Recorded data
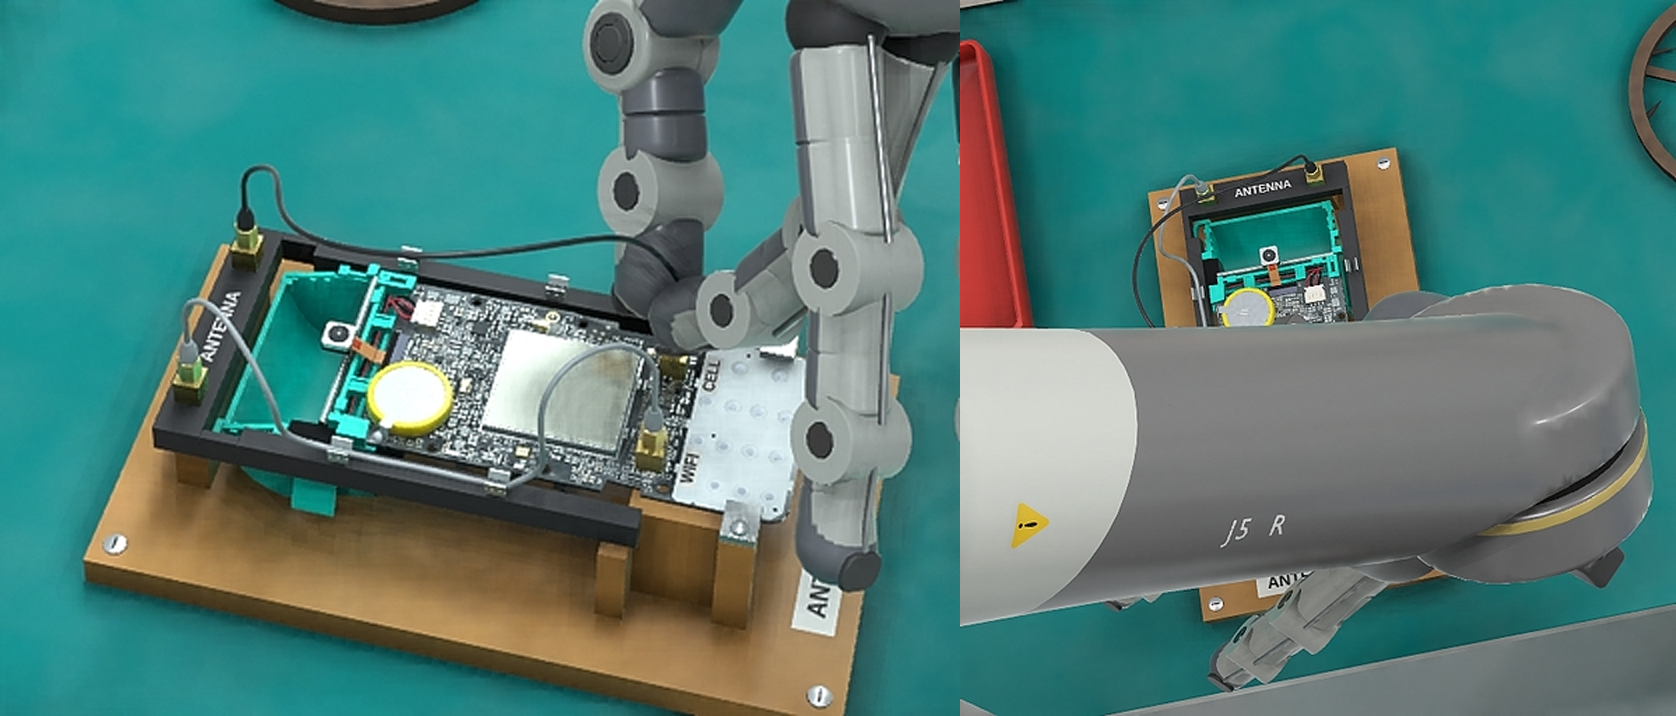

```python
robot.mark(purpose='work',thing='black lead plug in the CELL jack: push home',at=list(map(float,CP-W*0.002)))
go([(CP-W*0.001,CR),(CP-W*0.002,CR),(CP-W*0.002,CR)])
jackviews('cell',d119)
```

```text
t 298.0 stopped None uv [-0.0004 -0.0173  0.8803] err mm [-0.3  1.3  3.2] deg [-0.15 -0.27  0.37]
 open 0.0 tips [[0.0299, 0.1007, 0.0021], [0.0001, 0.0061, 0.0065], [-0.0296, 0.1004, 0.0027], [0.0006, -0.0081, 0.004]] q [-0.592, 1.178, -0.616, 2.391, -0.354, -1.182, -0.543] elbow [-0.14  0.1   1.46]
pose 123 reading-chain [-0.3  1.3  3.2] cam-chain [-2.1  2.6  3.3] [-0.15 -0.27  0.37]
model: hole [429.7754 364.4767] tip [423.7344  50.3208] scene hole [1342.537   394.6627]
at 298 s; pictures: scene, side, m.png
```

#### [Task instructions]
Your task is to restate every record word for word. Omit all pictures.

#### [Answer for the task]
```python
robot.mark(purpose='work',thing='black lead plug in the CELL jack: push home',at=list(map(float,CP-W*0.002)))
go([(CP-W*0.001,CR),(CP-W*0.002,CR),(CP-W*0.002,CR)])
jackviews('cell',d119)
```

```text
t 298.0 stopped None uv [-0.0004 -0.0173  0.8803] err mm [-0.3  1.3  3.2] deg [-0.15 -0.27  0.37]
 open 0.0 tips [[0.0299, 0.1007, 0.0021], [0.0001, 0.0061, 0.0065], [-0.0296, 0.1004, 0.0027], [0.0006, -0.0081, 0.004]] q [-0.592, 1.178, -0.616, 2.391, -0.354, -1.182, -0.543] elbow [-0.14  0.1   1.46]
pose 123 reading-chain [-0.3  1.3  3.2] cam-chain [-2.1  2.6  3.3] [-0.15 -0.27  0.37]
model: hole [429.7754 364.4767] tip [423.7344  50.3208] scene hole [1342.537   394.6627]
at 298 s; pictures: scene, side, m.png
```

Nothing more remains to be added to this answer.